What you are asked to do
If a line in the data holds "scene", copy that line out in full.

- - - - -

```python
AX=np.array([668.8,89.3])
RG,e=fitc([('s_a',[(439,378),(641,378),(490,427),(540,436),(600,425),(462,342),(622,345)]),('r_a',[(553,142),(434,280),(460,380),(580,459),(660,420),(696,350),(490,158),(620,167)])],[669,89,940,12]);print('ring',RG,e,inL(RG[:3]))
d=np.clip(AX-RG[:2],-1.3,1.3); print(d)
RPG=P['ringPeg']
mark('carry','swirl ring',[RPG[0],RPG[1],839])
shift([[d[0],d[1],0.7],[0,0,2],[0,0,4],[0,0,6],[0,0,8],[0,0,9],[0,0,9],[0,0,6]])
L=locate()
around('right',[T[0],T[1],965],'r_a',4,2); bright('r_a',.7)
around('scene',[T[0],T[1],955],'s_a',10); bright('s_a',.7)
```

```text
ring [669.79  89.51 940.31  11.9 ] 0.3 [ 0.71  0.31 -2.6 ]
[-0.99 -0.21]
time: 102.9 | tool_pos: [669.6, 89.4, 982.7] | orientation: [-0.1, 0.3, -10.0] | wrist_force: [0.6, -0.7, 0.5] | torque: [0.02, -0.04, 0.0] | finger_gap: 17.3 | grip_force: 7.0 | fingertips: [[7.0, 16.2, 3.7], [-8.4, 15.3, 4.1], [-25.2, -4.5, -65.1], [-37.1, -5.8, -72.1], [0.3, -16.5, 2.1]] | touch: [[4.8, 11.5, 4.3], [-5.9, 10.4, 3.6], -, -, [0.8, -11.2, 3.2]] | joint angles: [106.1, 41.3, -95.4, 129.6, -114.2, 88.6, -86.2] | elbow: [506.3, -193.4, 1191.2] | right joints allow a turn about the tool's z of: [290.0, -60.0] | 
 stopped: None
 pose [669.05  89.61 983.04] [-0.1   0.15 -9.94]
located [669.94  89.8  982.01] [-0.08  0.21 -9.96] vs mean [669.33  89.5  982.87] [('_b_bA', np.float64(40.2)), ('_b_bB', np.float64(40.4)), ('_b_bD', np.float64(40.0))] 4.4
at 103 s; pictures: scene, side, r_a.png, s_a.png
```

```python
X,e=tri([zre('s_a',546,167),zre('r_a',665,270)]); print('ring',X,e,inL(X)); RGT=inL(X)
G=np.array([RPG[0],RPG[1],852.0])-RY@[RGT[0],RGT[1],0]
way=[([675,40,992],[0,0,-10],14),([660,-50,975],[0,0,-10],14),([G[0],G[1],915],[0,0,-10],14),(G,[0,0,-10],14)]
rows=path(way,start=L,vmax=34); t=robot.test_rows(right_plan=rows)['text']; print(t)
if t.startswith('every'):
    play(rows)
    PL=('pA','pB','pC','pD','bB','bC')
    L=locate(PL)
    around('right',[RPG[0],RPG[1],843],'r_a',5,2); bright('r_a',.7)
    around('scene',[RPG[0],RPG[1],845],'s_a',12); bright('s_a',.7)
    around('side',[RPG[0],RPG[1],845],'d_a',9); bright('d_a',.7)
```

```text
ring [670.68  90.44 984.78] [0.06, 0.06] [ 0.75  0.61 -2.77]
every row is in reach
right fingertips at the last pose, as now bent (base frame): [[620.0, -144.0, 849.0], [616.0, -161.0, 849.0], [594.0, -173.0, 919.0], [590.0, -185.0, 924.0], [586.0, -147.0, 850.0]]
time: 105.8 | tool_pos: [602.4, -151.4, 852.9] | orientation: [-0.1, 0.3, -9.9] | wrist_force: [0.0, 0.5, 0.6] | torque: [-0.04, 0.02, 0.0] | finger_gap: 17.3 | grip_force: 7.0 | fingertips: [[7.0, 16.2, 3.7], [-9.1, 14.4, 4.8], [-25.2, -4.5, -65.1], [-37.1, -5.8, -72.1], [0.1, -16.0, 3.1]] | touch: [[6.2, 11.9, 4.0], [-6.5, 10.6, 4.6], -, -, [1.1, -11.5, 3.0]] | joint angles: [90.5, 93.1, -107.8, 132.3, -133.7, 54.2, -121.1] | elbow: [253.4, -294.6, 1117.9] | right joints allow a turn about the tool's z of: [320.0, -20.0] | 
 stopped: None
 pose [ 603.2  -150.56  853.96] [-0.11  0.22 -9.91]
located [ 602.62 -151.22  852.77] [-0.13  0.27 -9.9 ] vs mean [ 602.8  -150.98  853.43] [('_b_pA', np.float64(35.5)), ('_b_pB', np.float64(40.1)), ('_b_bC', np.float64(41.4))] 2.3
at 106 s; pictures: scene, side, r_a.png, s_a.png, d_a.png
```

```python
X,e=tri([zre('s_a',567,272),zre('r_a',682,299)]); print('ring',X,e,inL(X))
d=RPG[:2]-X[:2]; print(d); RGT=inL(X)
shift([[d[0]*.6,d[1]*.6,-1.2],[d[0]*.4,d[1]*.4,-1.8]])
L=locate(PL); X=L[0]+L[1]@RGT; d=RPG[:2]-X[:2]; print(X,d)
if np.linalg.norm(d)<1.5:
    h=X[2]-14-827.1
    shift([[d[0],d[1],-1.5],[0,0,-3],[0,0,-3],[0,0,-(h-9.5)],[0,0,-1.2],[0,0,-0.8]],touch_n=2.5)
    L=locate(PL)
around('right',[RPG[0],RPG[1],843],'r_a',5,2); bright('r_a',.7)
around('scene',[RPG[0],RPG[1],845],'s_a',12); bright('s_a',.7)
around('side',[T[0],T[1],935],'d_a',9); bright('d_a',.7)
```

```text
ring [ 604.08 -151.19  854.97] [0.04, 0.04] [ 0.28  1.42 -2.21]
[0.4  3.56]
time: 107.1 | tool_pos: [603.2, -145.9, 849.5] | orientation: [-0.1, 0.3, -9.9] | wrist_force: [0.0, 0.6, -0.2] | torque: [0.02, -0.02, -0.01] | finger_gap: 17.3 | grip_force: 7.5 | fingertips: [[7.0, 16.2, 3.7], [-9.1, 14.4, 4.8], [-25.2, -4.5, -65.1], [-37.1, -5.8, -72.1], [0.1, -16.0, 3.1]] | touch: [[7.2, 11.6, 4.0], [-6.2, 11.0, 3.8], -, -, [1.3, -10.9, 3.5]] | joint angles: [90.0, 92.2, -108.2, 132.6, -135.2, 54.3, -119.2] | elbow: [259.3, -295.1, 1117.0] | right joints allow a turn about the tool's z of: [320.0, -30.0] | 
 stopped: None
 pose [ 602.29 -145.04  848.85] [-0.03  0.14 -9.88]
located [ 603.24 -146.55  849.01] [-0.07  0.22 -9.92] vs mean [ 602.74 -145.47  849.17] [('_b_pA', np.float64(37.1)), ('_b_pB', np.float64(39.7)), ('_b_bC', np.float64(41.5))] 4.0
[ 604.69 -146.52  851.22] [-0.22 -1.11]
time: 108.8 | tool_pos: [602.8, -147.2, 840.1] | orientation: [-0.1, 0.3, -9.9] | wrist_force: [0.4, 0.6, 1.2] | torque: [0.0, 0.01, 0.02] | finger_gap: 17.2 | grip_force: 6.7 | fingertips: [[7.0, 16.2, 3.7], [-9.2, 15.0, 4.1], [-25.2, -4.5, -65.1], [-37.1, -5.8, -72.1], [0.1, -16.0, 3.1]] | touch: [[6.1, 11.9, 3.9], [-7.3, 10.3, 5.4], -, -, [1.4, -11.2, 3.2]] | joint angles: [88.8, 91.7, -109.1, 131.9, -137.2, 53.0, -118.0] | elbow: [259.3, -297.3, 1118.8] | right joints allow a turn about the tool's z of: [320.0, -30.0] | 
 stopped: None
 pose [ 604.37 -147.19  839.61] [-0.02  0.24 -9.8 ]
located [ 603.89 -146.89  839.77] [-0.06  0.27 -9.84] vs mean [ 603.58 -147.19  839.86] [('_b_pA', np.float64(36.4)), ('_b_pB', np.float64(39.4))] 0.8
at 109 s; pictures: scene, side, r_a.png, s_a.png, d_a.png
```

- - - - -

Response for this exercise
around('scene',[T[0],T[1],955],'s_a',10); bright('s_a',.7)
at 103 s; pictures: scene, side, r_a.png, s_a.png
    around('scene',[RPG[0],RPG[1],845],'s_a',12); bright('s_a',.7)
at 106 s; pictures: scene, side, r_a.png, s_a.png, d_a.png
around('scene',[RPG[0],RPG[1],845],'s_a',12); bright('s_a',.7)
at 109 s; pictures: scene, side, r_a.png, s_a.png, d_a.png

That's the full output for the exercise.